Claud Earl Barnett’s parts store was headquarters for some of the older, more refined, town loafers. It was an exclusive club and the store was configured so patrons could park around back. Those who took a view from main street were none the wiser who was there.
Farmers had two primary loafing hot spots. The offices at Keich-Shauver Gin were appointed with fifteen wooden chairs around the periphery where some of the more legitimate loafing took place and the topics focused mostly on farming. Gin manager Raymond Miller was one of the smartest men in town, the kind of man a kid could listen to forever.
Not a hundred yards south at Ball-Hout Implement was where the real cut ups and the tallest tales got told. Of course, it was David Watkins go-to place of belonging. Oftentimes, I thought, the center of his world.

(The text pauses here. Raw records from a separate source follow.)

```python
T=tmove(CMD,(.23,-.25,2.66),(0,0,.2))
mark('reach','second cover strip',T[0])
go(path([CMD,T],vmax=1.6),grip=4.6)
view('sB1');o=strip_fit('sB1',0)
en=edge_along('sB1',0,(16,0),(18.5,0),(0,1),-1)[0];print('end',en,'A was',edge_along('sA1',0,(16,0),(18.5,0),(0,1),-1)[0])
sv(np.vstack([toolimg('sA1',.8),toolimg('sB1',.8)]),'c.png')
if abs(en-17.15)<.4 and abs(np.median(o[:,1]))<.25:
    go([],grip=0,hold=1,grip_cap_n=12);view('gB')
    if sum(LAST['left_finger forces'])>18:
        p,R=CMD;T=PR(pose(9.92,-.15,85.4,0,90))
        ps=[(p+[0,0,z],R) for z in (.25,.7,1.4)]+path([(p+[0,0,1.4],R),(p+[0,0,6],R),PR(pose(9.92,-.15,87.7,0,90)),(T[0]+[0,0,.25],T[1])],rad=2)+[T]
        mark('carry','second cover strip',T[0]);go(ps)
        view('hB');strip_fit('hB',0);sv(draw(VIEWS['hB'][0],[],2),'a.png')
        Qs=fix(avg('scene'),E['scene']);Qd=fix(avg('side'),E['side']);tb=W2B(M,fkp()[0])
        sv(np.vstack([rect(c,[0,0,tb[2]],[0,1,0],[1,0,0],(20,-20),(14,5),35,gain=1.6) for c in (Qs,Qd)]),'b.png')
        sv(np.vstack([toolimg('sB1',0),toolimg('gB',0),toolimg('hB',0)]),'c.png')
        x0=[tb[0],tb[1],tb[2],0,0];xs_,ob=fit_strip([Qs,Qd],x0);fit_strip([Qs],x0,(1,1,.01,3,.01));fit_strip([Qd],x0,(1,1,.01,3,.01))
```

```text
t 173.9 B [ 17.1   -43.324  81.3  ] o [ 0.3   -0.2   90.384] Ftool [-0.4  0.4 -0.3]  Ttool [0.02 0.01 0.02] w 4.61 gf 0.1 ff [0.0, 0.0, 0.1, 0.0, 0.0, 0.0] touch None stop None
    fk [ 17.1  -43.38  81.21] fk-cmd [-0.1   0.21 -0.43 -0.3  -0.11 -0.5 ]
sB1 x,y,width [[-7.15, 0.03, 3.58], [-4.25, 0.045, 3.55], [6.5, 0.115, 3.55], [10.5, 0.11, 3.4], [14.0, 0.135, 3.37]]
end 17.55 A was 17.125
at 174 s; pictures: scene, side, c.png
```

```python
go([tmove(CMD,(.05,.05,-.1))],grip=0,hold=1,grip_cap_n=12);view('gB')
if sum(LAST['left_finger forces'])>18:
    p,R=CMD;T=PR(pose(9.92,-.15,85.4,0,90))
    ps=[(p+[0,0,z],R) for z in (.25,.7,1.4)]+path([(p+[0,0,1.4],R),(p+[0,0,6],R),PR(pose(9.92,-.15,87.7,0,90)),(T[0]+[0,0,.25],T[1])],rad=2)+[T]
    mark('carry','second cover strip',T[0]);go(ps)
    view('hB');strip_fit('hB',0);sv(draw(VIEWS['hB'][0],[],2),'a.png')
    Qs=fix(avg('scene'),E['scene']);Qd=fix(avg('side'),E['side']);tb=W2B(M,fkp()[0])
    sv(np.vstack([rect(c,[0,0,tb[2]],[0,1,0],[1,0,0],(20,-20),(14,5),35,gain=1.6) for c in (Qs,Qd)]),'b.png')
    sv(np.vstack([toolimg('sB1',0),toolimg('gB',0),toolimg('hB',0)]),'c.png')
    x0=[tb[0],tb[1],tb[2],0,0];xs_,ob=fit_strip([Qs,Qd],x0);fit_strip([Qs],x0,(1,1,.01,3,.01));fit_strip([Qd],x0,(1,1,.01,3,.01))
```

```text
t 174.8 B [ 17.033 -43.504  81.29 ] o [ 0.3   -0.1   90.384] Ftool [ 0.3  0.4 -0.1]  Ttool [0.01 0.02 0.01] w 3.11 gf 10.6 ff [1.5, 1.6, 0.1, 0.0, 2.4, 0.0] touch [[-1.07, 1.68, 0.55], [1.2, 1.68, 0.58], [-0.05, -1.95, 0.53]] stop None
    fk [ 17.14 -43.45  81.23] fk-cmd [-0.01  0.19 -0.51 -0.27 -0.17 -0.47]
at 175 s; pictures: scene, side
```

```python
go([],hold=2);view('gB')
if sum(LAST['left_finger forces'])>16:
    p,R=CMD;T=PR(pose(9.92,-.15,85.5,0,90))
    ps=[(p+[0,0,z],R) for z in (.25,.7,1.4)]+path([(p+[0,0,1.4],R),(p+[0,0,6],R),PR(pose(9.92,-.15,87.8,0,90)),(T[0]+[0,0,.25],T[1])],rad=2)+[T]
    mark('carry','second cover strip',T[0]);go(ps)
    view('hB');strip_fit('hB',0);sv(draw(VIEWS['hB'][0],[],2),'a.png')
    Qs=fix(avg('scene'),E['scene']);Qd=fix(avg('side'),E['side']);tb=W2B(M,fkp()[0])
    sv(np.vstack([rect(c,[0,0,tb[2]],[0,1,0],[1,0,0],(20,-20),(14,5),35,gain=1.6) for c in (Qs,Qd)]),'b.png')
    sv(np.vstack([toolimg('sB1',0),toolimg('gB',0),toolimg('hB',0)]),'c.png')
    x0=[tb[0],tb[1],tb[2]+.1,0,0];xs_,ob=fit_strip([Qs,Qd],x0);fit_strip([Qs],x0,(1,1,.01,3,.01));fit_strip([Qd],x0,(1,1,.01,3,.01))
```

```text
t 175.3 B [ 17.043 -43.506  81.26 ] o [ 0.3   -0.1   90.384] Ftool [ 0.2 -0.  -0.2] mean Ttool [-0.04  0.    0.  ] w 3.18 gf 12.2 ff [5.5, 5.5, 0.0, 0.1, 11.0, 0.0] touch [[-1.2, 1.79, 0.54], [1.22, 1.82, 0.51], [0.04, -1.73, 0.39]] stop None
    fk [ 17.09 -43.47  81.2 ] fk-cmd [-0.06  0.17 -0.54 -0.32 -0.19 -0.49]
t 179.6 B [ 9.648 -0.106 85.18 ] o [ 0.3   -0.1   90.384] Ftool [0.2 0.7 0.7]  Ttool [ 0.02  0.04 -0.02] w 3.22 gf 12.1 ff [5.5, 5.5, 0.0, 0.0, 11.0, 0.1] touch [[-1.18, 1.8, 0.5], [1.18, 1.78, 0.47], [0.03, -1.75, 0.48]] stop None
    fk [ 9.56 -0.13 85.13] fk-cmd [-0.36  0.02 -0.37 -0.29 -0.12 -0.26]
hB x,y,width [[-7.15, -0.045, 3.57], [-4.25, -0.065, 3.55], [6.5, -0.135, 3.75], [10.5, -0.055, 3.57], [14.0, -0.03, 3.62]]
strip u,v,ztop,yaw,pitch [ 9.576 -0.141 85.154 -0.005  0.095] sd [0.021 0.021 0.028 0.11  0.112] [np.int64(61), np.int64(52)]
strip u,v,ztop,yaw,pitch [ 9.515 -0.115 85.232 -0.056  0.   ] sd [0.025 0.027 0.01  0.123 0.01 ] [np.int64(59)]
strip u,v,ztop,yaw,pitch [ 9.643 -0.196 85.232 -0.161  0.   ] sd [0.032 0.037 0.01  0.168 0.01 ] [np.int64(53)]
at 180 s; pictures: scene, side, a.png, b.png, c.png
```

Loafing hours started at 6 AM and ended at 5 in the afternoon. Ball-Hout, known to locals as the International (Harvester) Place, was the only location in town with a room dedicated entirely to hosting town loafers. In retrospect, it was some of the most brilliant marketing of the day. A rectangular room with two extra-long couches and a couple of vinyl cushion chairs, there was an industrial-sized coffee pot that parts manager Doyle “One-Eye” Yates freshened on the hour. All this across from the long parts counter and a small room where you could buy Nacona boots and toy tractors. The store and its loafing customers were so amalgamated, there was a huge framed art piece above the parts counter featuring a Western bar scene with dozens of characters, each named for store employee, or a special customer. I spent hours admiring the piece in the near eighteen years I accompanied my dad there. It hung until the store closed forty years later.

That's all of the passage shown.